Jette Thyssen (born 1933) is a Danish textile artist, painter and lithographer who produces brightly coloured, geometrically patterned compositions. She has decorated many buildings, including the Montmartre Jazz Club in Copenhagen for its opening in 1959 and the town hall in Frederikssund with a tapestry in 1987. Since the early 1970s, she has exhibited widely in Denmark and abroad.

==Biography==
Born on 17 January 1933 in Frederikssund, Jette Thyssen is the daughter of Anders Thyssen (1901–1972) and Edel Busk Rasmussen (1903–1989). The third of five children, she was brought up in the large Sandal farm. During the German occupation in the Second World War, the family took care of resistance workers and Jews, including the weaver Ruth Malinowski who introduced her to textile art. She attended high school in Lyngby near Copenhagen, living with her grandmother. After graduating in 1950, she spent a year as an au pair in England before entered Copenhagen's Arts and Crafts School where she was taught by the Swedish textile artist Gunilla Lagerbielke.

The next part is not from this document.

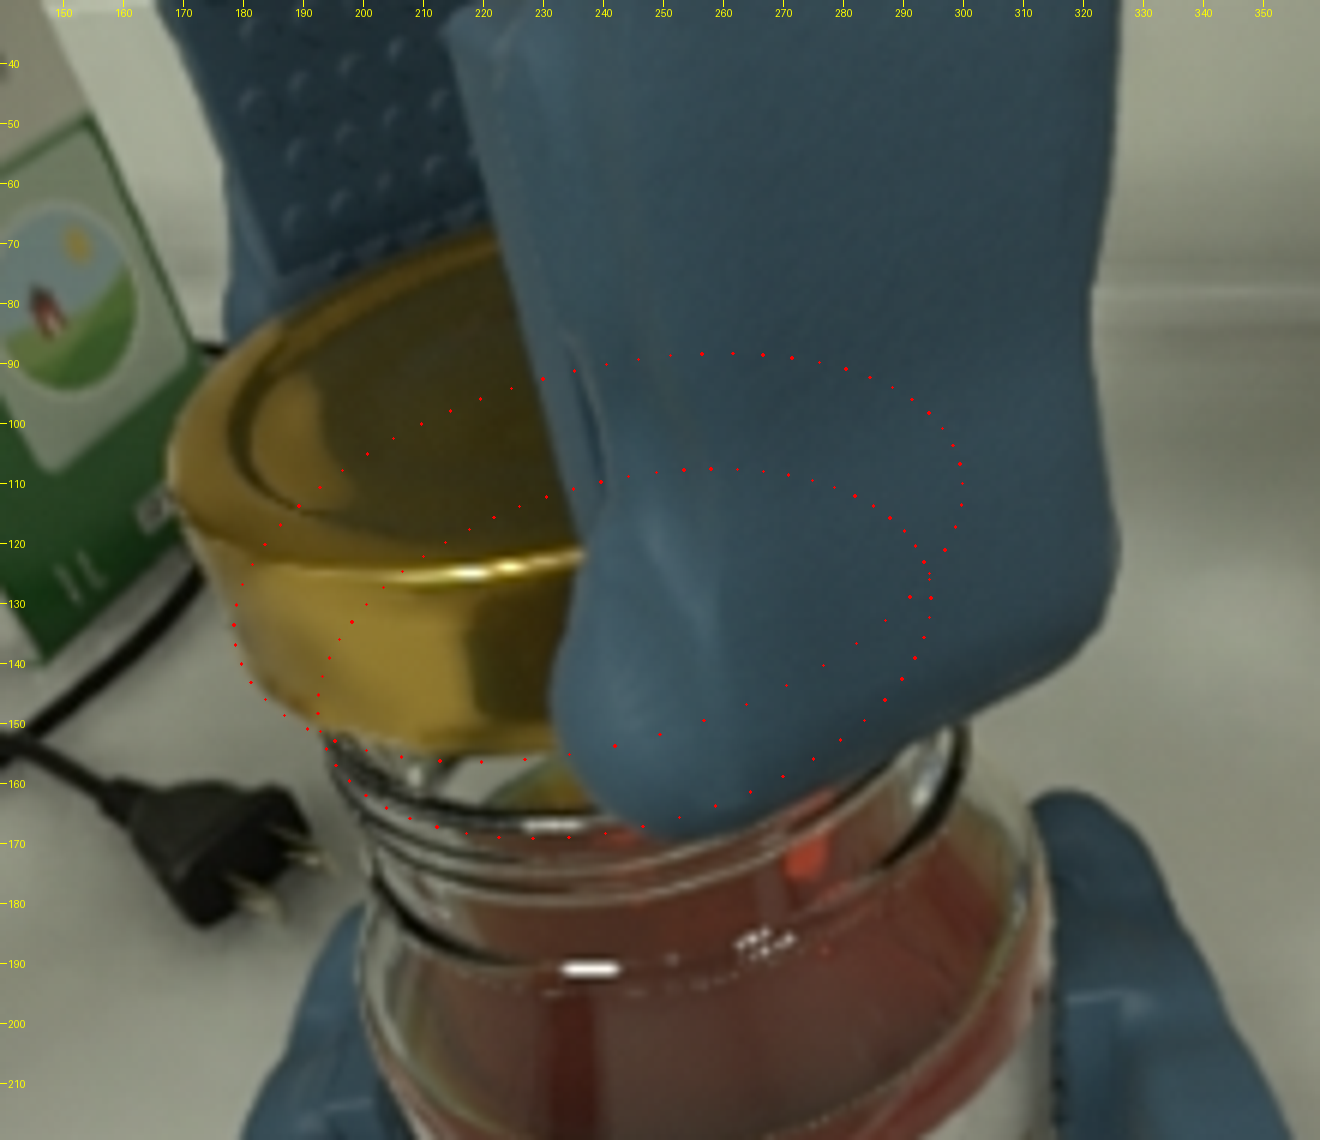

On receiving her diploma in 1954, she spent six months in Italy where she was inspired by an American-Indian almost geometrically patterned carpet in painted leather at the Ethnographic Museum. In 1960, after receiving a French cultural scholarship, she went to Paris to study under Stanley William Hayter. Back in Copenhagen, in 1962 she exhibited at the Kunstforeningen where she sold one of her first carpets to the Danish Museum of Art & Design. The work in black, white and red was in the simple style which became characteristic of her later compositions, all created in bright, vivid colours. Her use of interacting geometrical shapes, including strongly coloured rectangles, squares and circles feature in her well balanced compositions. The round shapes often represent the sun while the straight lines can be the horizon. One of her creations depicts a blue fjord with a glowing red sun descending into the black forests on the other side.

In 1954, she married the painter Ole Strøygaard (born 1926) with whom she participated in the art group 6+2 until the early 1960s. The marriage was dissolved in 1963. From 1965 to 1973, her partner was the photographer Helmer Lund Hansen (1910–1992). They had a son together and adopted a child from Ethiopia.

In 1972, Thyssen arranged a solo exhibition at Den Frie Udstilling where she rented the two central rooms. It proved to be highly successful, establishing her as an artist at a time when there were relatively few weavers known for their artwork. Since the late 1970s, she has exhibited widely in Denmark and abroad.

A member of the Grønningen artists cooperative, in 2015 she celebrated 40 years of consistent participation in their exhibitions. In 2018, she contributed a variety of her large and smaller works to the tapestry exhibition in Copenhagen's Rundetaarn.